The concept of gene editing has been around for thousands of years. Significant technological advancements in the last 100 years have led to a better understanding of DNA and the mutation process, enabling the recombination of DNA and the introduction of new elements.
Nicolas Kuperwasser, Director of the Genome Editing and Targeting Platform, Institute Necker Enfants Malades unpacked some of the key considerations when creating genetic models to study a certain disease. Kuperwasser commented that if one wants to introduce a mutation in the DNA it works more effectively if one creates a break in the DNA, then the natural mechanism of the cell will fix the break.

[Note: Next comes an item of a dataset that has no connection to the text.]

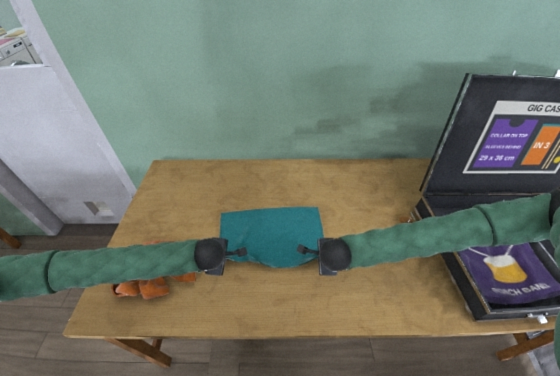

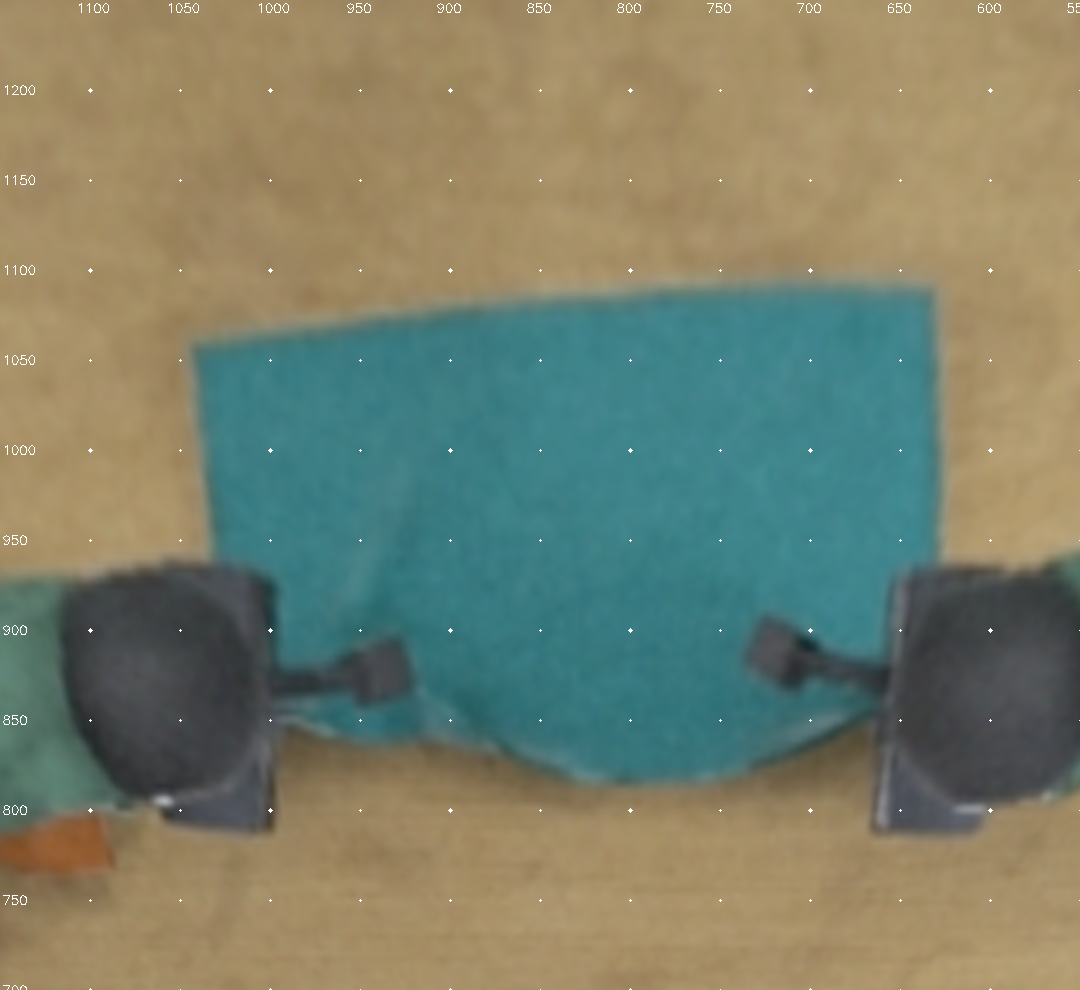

There are two key ways to create custom mutations that enhance mutation efficiency: nonhomologous end-joining and homology-directed repair (HDR). There are two main protein-based targeting methods: zinc finger nucleases or TAL-effector nucleases. Kuperwasser explained that although zinc finger nucleases are complex to engineer, they work very effectively.
However, sequence-based targeting has grown more popular over the years. CRISPR-Cas9 is a Nobel-prize-winning revolutionary gene-editing tool that allows for precise targeting and cutting of DNA. It uses a guide RNA sequence to bind and cut DNA, making it easier to manipulate and package. This technology has evolved to include various Cas families targeting both DNA and RNA. Furthermore, it is possible to use multiple guides at the same time with one Cas, allowing for several edits at the same time.
A brief evaluation of TALENs and CRISPR showed that CRISPR is more efficient. CRISPR technology can be used to create genetic models to study diseases, altering transcription, and epigenetically modifying DNA. It can also target RNA for degradation or alternative splicing, providing a comprehensive tool for model generation and functional genomics.
There are two main screening methods: pooled library screening and array screening. Pooled screening requires a large number of cells and sequence-based quantification, while arrayed screening can use fewer cells and various phenotypic readouts. Kupperwaser urged researchers to look into the advantages and disadvantages of each method depending on the research needs.
Although CRISPR has had a profoundly positive impact on the life sciences industry, key challenges in using CRISPR include off-target activity, PAM restrictions, cellular effects from double-strand breaks, and targeting non-cellular models. Recent advancements aim to address these issues by optimising the Cas9 protein and guide RNA, and developing base editors and prime editing to minimise cellular damage.